“If I had seen it was—” Rosalind paused with troubled surprise. Sometimes his fine voice and soft tones lulled her doubts altogether, but, again, a sudden touch brought them all back. He was very quick, however, to observe the changes in her, and changed with them with a curious mixture of sympathy and servility.
“Circumstances have carried me far away since then,” he said; “but I have always longed to know, to hear, something. If I could tell you the questions I have asked myself as to what might be going on; and how many times I have tried to get to England to find out!”
“We have never returned to Highcourt,” she said, confused by his efforts to bring back those former meetings, and not knowing how to reply. “I think we shall not till my brother comes of age. Yes, my little brother was the same. He is very much excited about what happened to-day; neither of them understood it at first, but now they begin to perceive that it is a wonderful adventure. I hope the wetting will do you no harm.”
“Please,” he said in a petulant tone, “if you do not want to vex me, say no more of that. I am not such a weak creature; indeed, there is nothing the matter with me, except in imagination.”

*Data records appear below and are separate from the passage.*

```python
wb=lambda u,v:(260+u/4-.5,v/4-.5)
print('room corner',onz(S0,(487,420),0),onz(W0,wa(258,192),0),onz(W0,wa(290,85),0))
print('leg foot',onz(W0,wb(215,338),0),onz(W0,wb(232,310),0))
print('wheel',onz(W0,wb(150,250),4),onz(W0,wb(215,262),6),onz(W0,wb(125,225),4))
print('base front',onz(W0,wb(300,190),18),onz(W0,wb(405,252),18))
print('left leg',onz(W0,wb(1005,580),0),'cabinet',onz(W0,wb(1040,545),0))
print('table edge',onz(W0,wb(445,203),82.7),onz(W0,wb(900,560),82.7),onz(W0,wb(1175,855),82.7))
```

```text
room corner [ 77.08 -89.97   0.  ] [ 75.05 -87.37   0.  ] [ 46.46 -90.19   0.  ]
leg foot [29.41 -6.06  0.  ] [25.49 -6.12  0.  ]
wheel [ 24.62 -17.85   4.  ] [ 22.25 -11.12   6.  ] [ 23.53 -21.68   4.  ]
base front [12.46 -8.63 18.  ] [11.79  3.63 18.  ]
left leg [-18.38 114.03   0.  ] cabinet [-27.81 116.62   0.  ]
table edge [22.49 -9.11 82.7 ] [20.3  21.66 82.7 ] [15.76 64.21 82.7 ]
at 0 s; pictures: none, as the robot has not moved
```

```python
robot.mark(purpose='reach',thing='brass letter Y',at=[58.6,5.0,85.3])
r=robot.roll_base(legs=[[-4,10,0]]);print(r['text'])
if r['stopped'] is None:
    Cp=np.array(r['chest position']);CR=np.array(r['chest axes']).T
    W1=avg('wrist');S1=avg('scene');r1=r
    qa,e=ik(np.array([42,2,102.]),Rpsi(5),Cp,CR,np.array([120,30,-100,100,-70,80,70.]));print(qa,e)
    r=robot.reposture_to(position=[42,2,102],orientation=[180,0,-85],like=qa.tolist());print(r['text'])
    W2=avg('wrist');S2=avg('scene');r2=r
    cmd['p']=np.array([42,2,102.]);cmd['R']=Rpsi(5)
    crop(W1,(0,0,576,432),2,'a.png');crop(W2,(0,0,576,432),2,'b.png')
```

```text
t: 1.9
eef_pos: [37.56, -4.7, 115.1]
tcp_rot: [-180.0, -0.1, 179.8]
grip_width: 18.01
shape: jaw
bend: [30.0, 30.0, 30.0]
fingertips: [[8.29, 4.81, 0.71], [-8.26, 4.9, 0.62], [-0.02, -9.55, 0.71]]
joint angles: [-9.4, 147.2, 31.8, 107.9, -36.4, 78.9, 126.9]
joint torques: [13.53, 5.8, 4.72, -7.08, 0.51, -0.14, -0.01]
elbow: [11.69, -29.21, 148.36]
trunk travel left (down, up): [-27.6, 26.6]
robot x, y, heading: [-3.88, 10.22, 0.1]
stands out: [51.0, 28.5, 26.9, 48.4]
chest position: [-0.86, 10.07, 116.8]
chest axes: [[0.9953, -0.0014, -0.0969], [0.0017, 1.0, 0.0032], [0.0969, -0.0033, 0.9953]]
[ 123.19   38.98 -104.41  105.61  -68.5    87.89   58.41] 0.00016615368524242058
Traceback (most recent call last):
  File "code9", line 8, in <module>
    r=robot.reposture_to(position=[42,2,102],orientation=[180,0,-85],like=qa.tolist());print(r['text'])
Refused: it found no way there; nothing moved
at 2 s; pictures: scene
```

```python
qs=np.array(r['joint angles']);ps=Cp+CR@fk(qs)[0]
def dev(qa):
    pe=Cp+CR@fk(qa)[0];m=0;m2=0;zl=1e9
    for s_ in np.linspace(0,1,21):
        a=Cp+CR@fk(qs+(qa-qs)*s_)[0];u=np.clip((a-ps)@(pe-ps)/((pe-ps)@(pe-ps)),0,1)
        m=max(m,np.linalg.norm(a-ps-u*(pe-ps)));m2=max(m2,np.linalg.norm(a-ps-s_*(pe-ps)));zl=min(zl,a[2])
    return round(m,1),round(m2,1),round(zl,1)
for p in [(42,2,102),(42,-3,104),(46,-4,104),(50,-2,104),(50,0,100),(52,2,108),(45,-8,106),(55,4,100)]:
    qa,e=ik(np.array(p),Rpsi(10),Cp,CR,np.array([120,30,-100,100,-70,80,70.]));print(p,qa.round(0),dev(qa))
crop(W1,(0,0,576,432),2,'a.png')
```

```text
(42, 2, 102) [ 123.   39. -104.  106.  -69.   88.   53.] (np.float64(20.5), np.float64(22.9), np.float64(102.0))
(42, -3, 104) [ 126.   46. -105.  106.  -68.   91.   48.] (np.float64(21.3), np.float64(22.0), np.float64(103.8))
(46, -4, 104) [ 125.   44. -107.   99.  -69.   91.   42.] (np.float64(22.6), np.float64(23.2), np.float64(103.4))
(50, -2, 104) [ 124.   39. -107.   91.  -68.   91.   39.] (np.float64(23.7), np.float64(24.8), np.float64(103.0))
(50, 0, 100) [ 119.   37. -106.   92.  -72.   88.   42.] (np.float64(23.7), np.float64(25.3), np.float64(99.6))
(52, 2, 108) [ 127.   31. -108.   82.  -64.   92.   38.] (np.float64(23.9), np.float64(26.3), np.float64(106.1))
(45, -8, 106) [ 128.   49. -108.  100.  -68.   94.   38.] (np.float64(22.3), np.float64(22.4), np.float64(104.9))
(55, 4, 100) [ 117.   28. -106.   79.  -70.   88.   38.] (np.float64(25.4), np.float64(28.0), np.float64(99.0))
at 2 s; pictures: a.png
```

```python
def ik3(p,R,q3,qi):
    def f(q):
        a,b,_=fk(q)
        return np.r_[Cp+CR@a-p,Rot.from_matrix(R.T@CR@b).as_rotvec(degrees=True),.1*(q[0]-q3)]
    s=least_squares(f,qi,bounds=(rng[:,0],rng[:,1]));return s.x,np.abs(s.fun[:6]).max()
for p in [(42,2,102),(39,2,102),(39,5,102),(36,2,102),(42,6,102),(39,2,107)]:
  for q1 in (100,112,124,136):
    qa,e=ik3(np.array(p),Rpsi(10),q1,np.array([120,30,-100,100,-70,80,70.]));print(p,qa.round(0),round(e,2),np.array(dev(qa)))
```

“I think,” said Rosalind, with a little involuntary laugh, “that the baths of Aix are good for the imagination. It grows by what it feeds on; though rheumatism does not seem to be an imaginative sort of malady.”
“You forget,” he cried, almost with resentment; “the danger of it is that it affects the heart, which is not a thing to laugh at.”
“Oh, forgive me!” Rosalind cried. “I should not have spoken so lightly. It was because you were so determined that nothing ailed you. And I hope you are right. The lake was so beautiful to-day. It did not look as if it could do harm.”
“You go there often? I saw you had been painting.”
“Making a very little, very bad, sketch, that was all. Mr. Everard, I think I must go in. My aunt will want me.”
“May I come, too? How kind she is! I feared that being without introduction, knowing nobody— But Mrs. Lennox has been most generous, receiving me without a question—and you, Miss Trevanion.”